Rümänische Journalisten protestieren gegen zuviel Einfluss des deutschen Verlags
WAZ-Verlag wehrt sich gegen Vorwurf der Zensur

Die Redaktion der "Romania Libera" hatte die ganze erste Seite des Blattes genutzt, um ihren Protest gegen die WAZ-Gruppe darzustellen. Journalisten der Zeitung werfen dem deutschen Verlag Zensur vor.

HB BUKAREST. Der WAZ-Verlag hat Zensur-Vorwürfe von Journalisten in der von ihm beherrschten rumänischen Zeitung zurückgewiesen.

Die Redaktion der „Romania Libera“ hatte am Montag die gesamte erste Seite des Blattes genutzt, um ihren Protest gegen „redaktionelle Einmischung“ des Verlages darzustellen.

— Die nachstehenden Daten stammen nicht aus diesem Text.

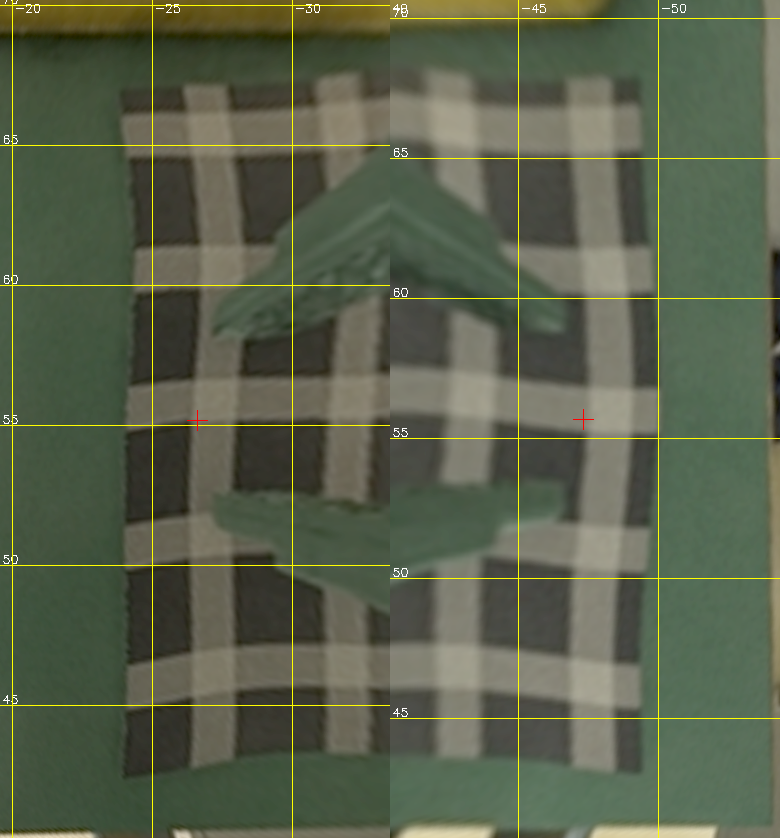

Die Journalisten erklärten, sie seien dazu angehalten worden, politische Nachrichten zu Gunsten von Lifestyle-Berichten zu reduzieren.

„In den drei Jahren, die die Zeitung zu der deutschen Gruppe gehört, wurde niemals eine Veröffentlichung verhindert oder zensiert“, erklärte dazu Klaus Overbeck vom Verlag der Westdeutschen Allgemeinen Zeitung (WAZ), ebenfalls in einer Erklärung auf der Frontseite.

Die rumänische Regierung wurde schon mehrmals von der Europäischen Union, den USA und Medienaufsehern wegen Versagens bei der Wahrung der Pressefreiheit gerügt. Gewalttäter gegen Journalisten gingen in der Vergangenheit straffrei aus.

Medienexperten in Rumänien berichten, regierungskritische Zeitungen bekämen fast keine Anzeigen des Staates, auf die die Presse des Landes finanziell angewiesen ist. Dies könne Zeitungen davon abhalten, kritisch über die regierenden Ex-Kommunisten zu berichten.

Overbeck erklärte, die WAZ wolle in der Zeitung Qualitätsstandards einführen, die von der Presse in Ländern mit demokratischer Tradition weithin anerkannt seien.